Эдам вышел из дома и огляделся. На самом деле он не замечал практически ничего, что попадало в его поле зрения. И дело было вовсе не в том, что улицы в этом районе по вечерам плохо освещались. Он почти вслепую вернулся к машине и сел за руль. Некоторое время юноша просидел неподвижно, даже не повернув ключ зажигания. То, что у него за спиной остывали оставшиеся семь заказов, его в тот момент не беспокоило.
И вдруг в душе у Эдама что-то встрепенулось. Его Величество Единственный Сын Фрэнки Горовиц собрал всю свою волю и все же вышел из состояния комы, в которое вогнала его жизнь.
Его Величество проморгалось, потянулось и вдохнуло воздух полной грудью. В какой-то момент за рулем дохлой восьмилетней колымаги оказался не униженный разносчик пиццы, а принц, кудрявая голова которого была увенчана личной короной Фрэнки.
Дитя судьбы Эдам Геллин. В тот самый миг он дал себе клятву, самую приятную, щекочущую душу клятву, какую только может дать себе человек: «Этого я им не прощу, я с ними поквитаюсь, и они еще пожалеют, что связались со мной».
Глава восьмая
Вид на вершину горы Парнас
На следующий день, буквально в десять утра, Шарлотта уже покинула аудиторию, находившуюся на третьем этаже корпуса Фиске. Именно там она и еще почти девяносто «счастливчиков» провели последний час, сдавая историю Средних веков по курсу, прочитанному мистером Кроуном. Шарлотта вышла на просторную площадку, огражденную балюстрадой с полированными медными перилами, с которой несколько широких ступеней вели от входа в здание Фиске-Холла в Главный двор университета. В нескольких шагах она заметила парня и девушку из той же группы, что вместе с ней только что сдавала зачет. Шарлотта услышала, как девушка спрашивает своего спутника:
– Ну что, тебе-то как этот тест?
– Это ты меня спрашиваешь? – Парень откинул голову назад, закатил глаза так, что зрачки почти скрылись под веками, и демонстративно шумно выдохнул сквозь сжатые зубы: – Да я себя чувствую так, как будто меня только что отымела в задницу какая-нибудь горилла. Очень большая.
Девушка залилась хохотом и все смеялась и смеялась – можно было подумать, что ничего смешнее и забавнее она в жизни не слышала. Наконец она спросила:
– Как это там звучала тема второго развернутого письменного ответа? «Сравните невольничьи рынки Дублина и Багдада в одиннадцатом веке». Да еще и с подзаголовком: «Сравнительный анализ принципов работорговли в Северной Европе и на Ближнем Востоке». Надо же было такое завернуть!
– Да уж, препод наш, видно, совсем охренел, – сказал парень. – Неужели он всерьез думает, что я всю эту белиберду действительно учить буду? Остается только надеяться, что он подкинет мне пару лишних баллов за то, что я писал прямо-таки от души, по вдохновению, потому что, конечно, там не было ничего общего с той хренью, которую он гнал нам на лекциях.
Девушка снова расхохоталась над очередной глупостью, изреченной ее приятелем. Вот уж действительно – компания счастливчиков!

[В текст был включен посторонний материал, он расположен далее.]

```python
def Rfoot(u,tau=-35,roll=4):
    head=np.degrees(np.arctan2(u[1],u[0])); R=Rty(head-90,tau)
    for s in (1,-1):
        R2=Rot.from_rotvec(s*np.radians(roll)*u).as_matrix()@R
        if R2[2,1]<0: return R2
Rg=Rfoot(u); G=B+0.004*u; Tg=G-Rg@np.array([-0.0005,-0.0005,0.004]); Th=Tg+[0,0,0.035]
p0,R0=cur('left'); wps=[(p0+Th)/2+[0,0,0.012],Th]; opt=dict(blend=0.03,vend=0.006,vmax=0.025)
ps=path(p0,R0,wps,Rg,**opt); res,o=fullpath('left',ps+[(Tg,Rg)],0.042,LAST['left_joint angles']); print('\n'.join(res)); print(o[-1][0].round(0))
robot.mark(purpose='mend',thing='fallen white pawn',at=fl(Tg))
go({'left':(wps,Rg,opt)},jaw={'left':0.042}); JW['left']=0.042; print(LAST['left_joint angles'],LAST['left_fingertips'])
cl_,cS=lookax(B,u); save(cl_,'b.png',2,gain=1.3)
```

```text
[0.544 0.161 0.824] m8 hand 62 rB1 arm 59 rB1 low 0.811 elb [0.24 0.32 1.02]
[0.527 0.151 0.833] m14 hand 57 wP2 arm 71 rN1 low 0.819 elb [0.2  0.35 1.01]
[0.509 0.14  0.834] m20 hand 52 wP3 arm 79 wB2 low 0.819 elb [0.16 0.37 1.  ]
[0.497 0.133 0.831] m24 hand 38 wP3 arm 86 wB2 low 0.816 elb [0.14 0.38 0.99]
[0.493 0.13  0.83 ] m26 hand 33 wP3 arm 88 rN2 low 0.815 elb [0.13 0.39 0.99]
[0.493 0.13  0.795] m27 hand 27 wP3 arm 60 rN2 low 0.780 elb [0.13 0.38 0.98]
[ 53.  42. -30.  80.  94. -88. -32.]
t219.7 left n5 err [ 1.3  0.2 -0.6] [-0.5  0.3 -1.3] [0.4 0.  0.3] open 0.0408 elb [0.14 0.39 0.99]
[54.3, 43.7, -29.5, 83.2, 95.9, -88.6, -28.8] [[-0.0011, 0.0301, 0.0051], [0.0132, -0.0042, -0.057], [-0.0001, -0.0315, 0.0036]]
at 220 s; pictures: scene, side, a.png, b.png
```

Шарлотте больше всего хотелось снова оказаться там, в аудитории, где она только что корпела над зачетными вопросами. По крайней мере, в течение целого часа она была там не одна, она была частью группы, несколько десятков человек вместе с ней занимались одним и тем же делом. Внимание Шарлотты было полностью поглощено вопросами и формулированием ответов, и она на некоторое время отключилась, забыв о том… о том, как же ей одиноко.
Одиночество уже перестало быть просто состоянием ее ума или души. Девушка ощущала его физически, словно на ощупь. Одиночество стало для Шарлотты шестым чувством, причем она воспринимала это вовсе не как игру слов, а совершенно буквально. И это новое чувство выражалось в первую очередь в боли… Она страдала и мучилась, словно некие фагоциты исподволь пожирали белое вещество ее мозга. И дело тут не только в том, что у Шарлотты не было ни друзей, ни подруг. Так получилось, что она оказалась лишена даже крохотного собственного уголка – того святилища, где человек, пусть даже в своем одиночестве, неприкосновенен. Ей совершенно негде было побыть по-настоящему одной. Соседка по комнате запросто выгоняла ее – порой просто для того, чтобы напомнить спустившейся с гор деревенской дурочке Шарлотте Симмонс, что та на самом деле всего лишь жалкое ничтожество. Если же соседке приспичивало посреди ночи привести в комнату очередного хахаля, она и вовсе выставляла Шарлотту за дверь без тени сомнения в собственной правоте. И куда было идти? В холл?… В общую гостиную?… Но и там вся атмосфера, казалось, была пропитана похотью, жаждой секса – всем тем, что приводило Шарлотту в ужас.